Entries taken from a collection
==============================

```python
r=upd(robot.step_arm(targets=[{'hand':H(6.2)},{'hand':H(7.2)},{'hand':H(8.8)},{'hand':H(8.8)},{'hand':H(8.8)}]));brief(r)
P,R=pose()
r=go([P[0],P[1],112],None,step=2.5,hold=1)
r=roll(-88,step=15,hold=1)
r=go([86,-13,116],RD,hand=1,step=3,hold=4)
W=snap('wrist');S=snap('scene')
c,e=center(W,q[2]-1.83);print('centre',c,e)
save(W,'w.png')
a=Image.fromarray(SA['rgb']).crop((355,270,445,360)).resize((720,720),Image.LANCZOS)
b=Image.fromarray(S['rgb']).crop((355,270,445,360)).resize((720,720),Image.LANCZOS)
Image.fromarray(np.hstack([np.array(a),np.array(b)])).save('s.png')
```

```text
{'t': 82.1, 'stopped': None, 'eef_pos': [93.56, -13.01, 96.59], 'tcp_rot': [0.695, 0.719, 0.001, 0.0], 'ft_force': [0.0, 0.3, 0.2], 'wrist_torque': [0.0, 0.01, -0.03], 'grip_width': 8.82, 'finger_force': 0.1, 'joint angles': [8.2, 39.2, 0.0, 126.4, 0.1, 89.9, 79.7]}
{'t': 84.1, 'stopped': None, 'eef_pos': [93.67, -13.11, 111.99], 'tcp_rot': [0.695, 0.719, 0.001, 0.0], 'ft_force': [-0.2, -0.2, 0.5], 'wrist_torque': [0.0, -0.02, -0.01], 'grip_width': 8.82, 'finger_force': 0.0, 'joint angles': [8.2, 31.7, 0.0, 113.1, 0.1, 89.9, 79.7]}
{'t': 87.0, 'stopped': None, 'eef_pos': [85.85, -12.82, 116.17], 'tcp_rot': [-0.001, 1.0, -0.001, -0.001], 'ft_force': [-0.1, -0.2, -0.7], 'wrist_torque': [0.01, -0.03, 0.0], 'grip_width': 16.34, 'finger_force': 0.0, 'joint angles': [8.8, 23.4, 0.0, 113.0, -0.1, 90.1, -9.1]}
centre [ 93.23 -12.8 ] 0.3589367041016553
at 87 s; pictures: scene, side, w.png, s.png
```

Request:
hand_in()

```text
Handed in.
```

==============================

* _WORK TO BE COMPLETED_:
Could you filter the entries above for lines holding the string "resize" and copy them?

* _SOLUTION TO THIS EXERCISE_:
a=Image.fromarray(SA['rgb']).crop((355,270,445,360)).resize((720,720),Image.LANCZOS)
b=Image.fromarray(S['rgb']).crop((355,270,445,360)).resize((720,720),Image.LANCZOS)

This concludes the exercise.